A pitcher throws a curveball that reaches the catcher in 0.55 s. The ball curves because it is spinning at an average angular velocity of 335 rev/min (assumed constant) on its way to the catcher's mitt. What is the angular displacement of the baseball (in radians) as it travels from the pitcher to the catcher?
Is my answer correct?
disp = angular vel x time
disp = (335x360x0.1745/60)x 0.55
disp = 19.29 radians
0.55 s * 335/60 (rev/s) * 2 pi (rad/rev) => same answer. Looks good to me
Thanks!
Yes, your answer is indeed correct.
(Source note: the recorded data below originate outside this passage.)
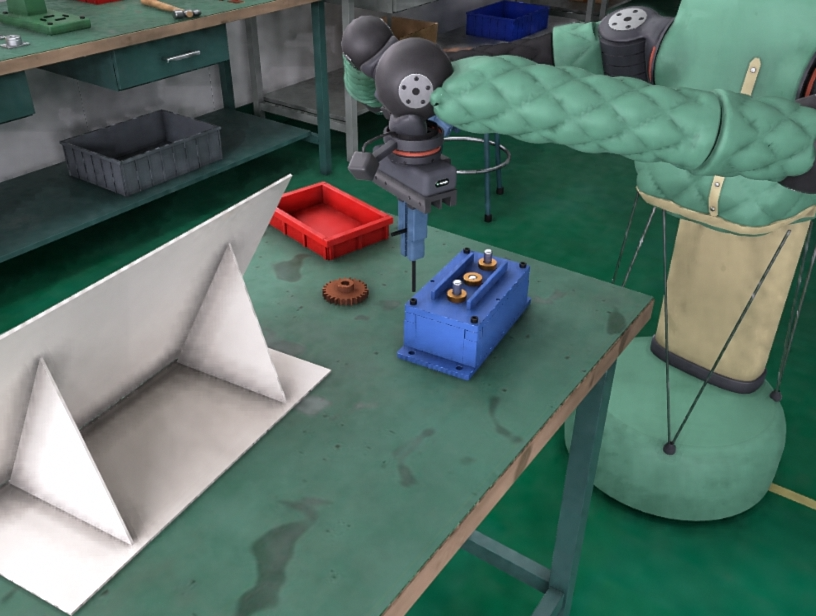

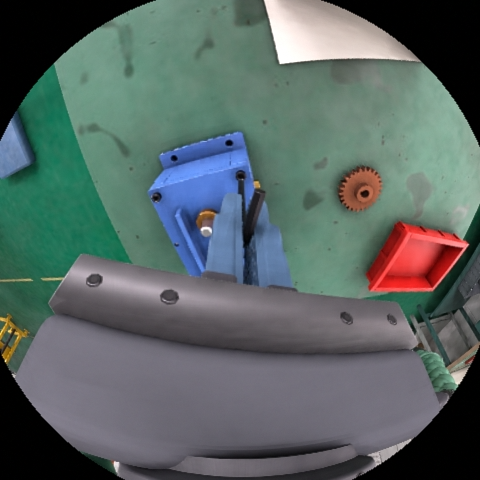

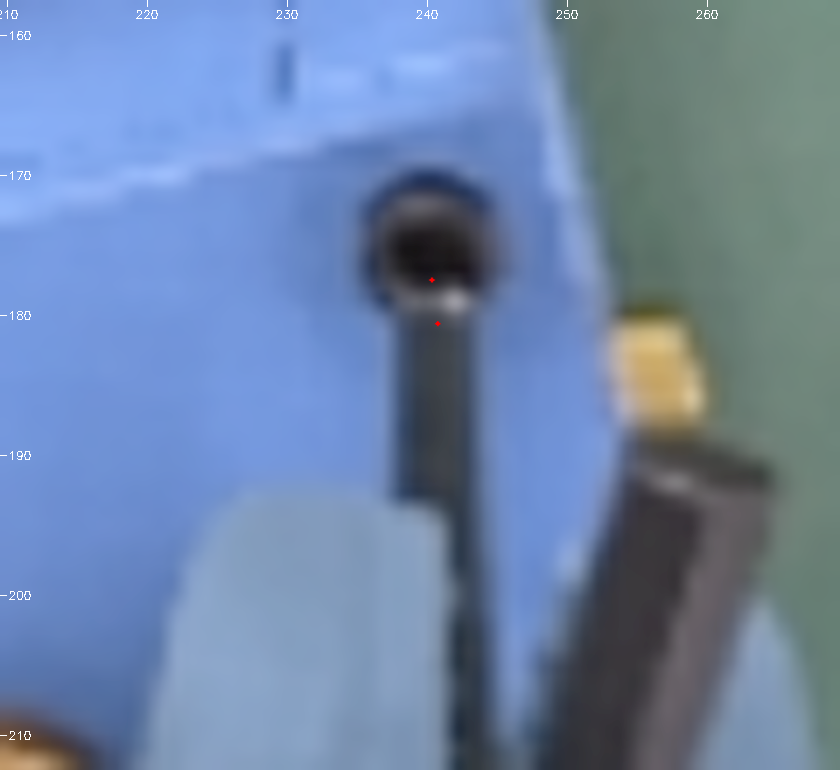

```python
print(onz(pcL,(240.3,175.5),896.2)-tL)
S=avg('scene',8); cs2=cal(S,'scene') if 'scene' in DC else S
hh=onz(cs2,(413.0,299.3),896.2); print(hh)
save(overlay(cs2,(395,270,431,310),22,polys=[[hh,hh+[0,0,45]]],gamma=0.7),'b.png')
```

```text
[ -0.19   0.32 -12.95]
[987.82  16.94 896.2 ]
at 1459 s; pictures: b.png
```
To calculate the angular displacement (in radians), you can use the formula:
Angular displacement = angular velocity x time
First, convert the angular velocity from rev/min to rev/s:
335 rev/min * (1 min/60 s) = 5.58 rev/s
Then, convert rev/s to radians/s by multiplying by 2π (since there are 2π radians in one revolution):
5.58 rev/s * 2π rad/rev = 35.09 rad/s
Finally, multiply the angular velocity by the time:
35.09 rad/s * 0.55 s = 19.30 radians
So your answer of 19.29 radians is correct.
Alternatively, you can simplify the calculation by combining the conversion factors:
0.55 s * 335/60 (rev/s) * 2π (rad/rev) = 19.29 radians
Both methods yield the same result, so your answer is correct.